Near the center of a Martian crater about the size of Connecticut, hundreds of exposed rock layers form a mound as tall as the Rockies and reveal a record of major environmental changes on Mars billions of years ago.
 
The history told by this tall parfait of layers inside Gale Crater matches what has been proposed in recent years as the dominant planet-wide pattern for early Mars, according to a new report by geologists using instruments on NASA’s Mars Reconnaissance Orbiter.
 
“Looking at the layers from the bottom to the top, from the oldest to the youngest, you see a sequence of changing rocks that resulted from changes in environmental conditions through time,” said Ralph Milliken of NASA’s Jet Propulsion Laboratory, Pasadena, Calif. “This thick sequence of rocks appears to be showing different steps in the drying-out of Mars.”
 
Using geological layers to understand stages in the evolution of a planet’s climate has a precedent on Earth. A change about 1.8 billion years ago in the types of rock layers formed on Earth became a key to understanding a dramatic change in Earth’s ancient atmosphere.
 
Milliken and two co-authors report in Geophysical Research Letters that clay minerals, which form under very wet conditions, are concentrated in layers near the bottom of the Gale stack. Above that, sulfate minerals are intermixed with the clays. Sulfates form in wet conditions and can be deposited when the water in which they are dissolved evaporates. Higher still are sulfate-containing layers without detectable clays. And at the top is a thick formation of regularly spaced layers bearing no detectable water-related minerals. 
 
Rock exposures with compositions like various layers of the Gale stack have been mapped elsewhere on Mars, and researchers, including Jean-Pierre Bibring of the University of Paris, have proposed a Martian planetary chronology of clay-producing conditions followed by sulfate-producing conditions followed by dry conditions.
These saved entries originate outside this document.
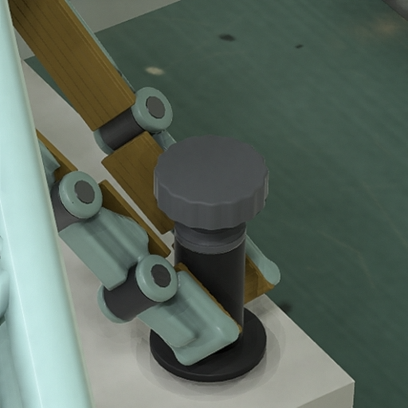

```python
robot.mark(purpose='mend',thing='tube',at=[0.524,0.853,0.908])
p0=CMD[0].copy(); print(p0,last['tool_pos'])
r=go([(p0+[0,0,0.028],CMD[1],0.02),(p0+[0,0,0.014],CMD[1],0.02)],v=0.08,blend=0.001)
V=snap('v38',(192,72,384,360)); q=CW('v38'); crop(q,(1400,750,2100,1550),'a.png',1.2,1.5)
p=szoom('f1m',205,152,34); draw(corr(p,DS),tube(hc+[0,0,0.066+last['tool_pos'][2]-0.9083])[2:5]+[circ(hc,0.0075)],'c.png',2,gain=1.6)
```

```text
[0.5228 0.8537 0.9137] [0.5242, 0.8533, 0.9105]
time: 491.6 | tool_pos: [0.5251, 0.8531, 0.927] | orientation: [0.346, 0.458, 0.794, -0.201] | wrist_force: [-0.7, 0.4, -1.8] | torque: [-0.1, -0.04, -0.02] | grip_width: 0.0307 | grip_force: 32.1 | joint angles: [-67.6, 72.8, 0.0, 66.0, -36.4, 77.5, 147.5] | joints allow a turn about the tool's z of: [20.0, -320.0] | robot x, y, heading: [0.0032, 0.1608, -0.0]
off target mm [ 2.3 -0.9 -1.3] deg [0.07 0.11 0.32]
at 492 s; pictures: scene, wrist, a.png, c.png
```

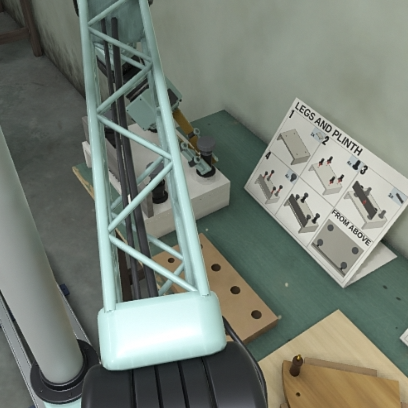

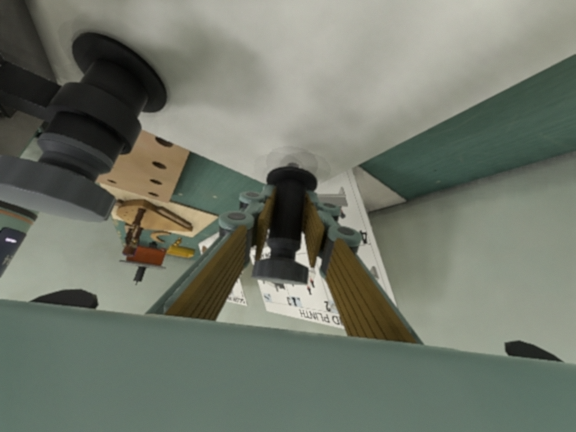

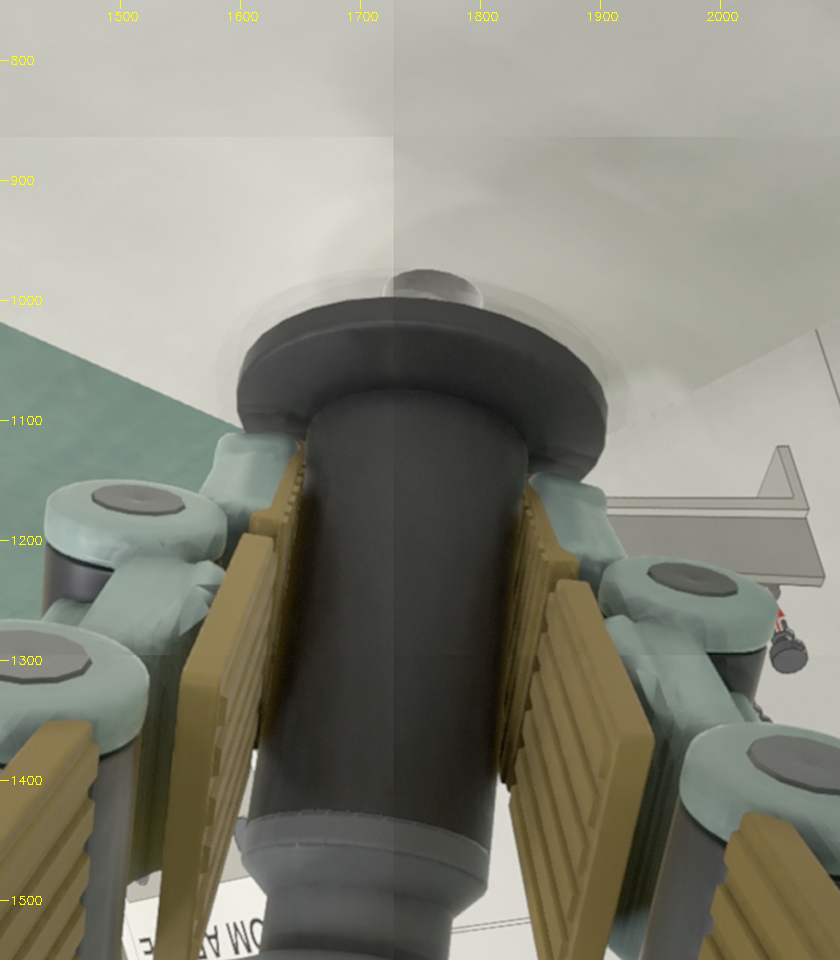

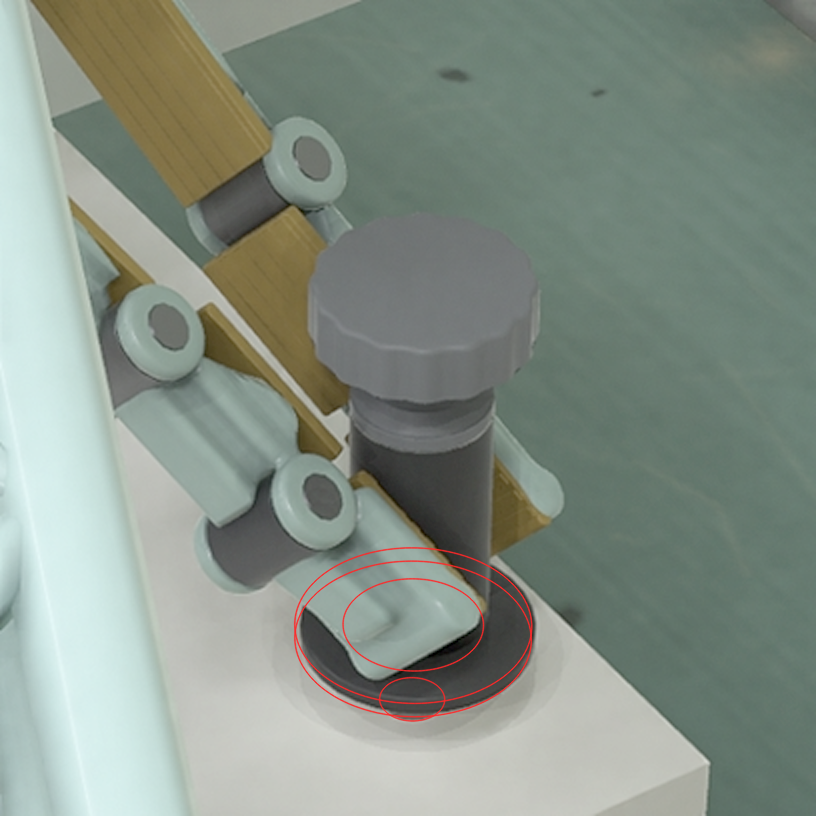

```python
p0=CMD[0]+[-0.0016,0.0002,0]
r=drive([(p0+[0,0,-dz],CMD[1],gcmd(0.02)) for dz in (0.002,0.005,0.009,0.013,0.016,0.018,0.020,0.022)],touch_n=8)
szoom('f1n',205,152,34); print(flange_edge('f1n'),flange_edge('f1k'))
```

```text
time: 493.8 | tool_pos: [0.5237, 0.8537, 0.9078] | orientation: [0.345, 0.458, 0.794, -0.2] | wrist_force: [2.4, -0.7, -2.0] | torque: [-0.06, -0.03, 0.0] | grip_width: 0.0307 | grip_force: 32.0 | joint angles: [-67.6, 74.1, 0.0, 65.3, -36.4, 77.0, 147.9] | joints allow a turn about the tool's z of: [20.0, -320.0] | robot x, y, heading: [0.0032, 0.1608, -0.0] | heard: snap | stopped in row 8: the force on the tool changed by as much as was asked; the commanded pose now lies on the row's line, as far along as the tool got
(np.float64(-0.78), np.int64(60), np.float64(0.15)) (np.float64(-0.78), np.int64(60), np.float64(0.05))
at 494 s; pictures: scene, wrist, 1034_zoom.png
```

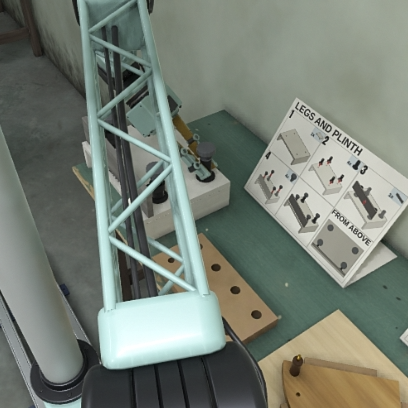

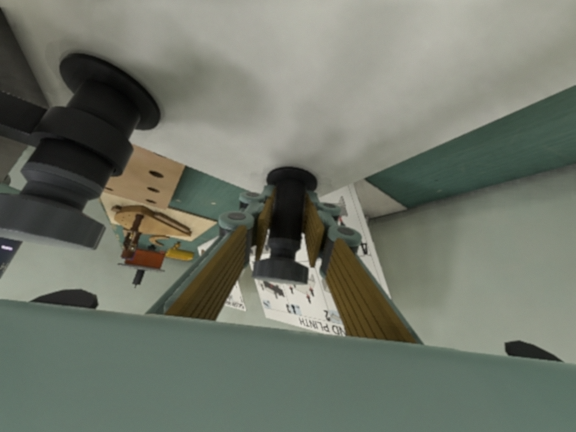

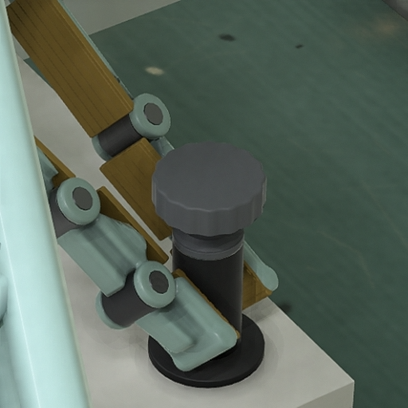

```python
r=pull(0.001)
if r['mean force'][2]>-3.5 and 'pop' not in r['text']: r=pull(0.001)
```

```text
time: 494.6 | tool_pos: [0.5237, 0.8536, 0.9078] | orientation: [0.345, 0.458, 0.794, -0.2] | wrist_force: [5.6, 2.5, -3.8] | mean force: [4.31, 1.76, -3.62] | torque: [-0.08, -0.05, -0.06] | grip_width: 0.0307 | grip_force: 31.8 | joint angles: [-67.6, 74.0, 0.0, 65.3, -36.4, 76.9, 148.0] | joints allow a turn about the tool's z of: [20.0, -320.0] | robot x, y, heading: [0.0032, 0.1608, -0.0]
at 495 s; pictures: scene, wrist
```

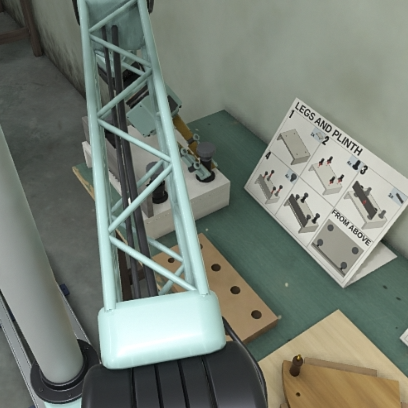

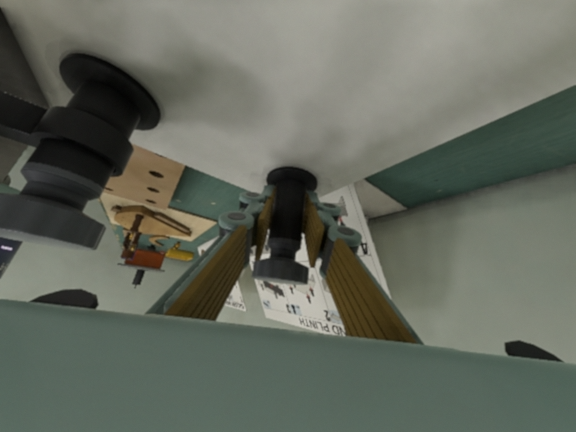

However, Gale is the first location where a single series of layers has been found to contain these clues in a clearly defined sequence from older rocks to younger rocks.
 
“If you could stand there, you would see this beautiful formation of Martian sediments laid down in the past, a stratigraphic section that’s more than twice the height of the Grand Canyon, though not as steep,” said Bradley Thomson of the Johns Hopkins University Applied Physics Laboratory, Laurel, Md.  He and John Grotzinger of the California Institute of Technology in Pasadena are Milliken’s co-authors.
 
NASA selected Gale Crater in 2008 as one of four finalist sites for the Mars Science Laboratory rover, Curiosity, which has a planned launch in 2011. The finalist sites all have exposures of water-related minerals, and each has attributes that distinguish it from the others. This new report is an example of how observations made for evaluating the landing-site candidates are providing valuable science results even before the rover mission launches.
 
Three instruments on NASA’s Mars Reconnaissance Orbiter have provided key data about the layered mound in Gale Crater. Images from the High Resolution Imaging Science Experiment camera reveal details used to map hundreds of layers. Using stereo pairs of the images, the U.S. Geological Survey has generated three-dimensional models used to discern elevation differences as small as a meter (about a yard). Observations by the Compact Reconnaissance Imaging Spectrometer for Mars yielded information about minerals on the surface. The Context Camera provided broader-scale images showing how the layers fit geologically into their surroundings.
 
Thomson said, “This work demonstrates the synergy of the instruments on the Mars Reconnaissance Orbiter. We wouldn’t have as complete a picture if we were missing any of the components.”
 
The mission has been studying Mars since 2006. It has returned more data from the planet than all other Mars missions combined. More information about this mission is at http://www.nasa.gov/mro .
 
Malin Space Science Systems, San Diego, provided and operates the Context Camera. Johns Hopkins University Applied Physics Laboratory provided and operates the Compact Reconnaissance Imaging Spectrometer. The University of Arizona Lunar and Planetary Laboratory, Tucson, operates the High Resolution Imaging Science Experiment, which was built by Ball Aerospace & Technologies Corp., Boulder, Colo.
 
JPL, a division of Caltech, manages the Mars Reconnaissance Orbiter for NASA’s Science Mission Directorate, Washington. Lockheed Martin Space Systems, Denver, is the prime contractor for the project and built the spacecraft.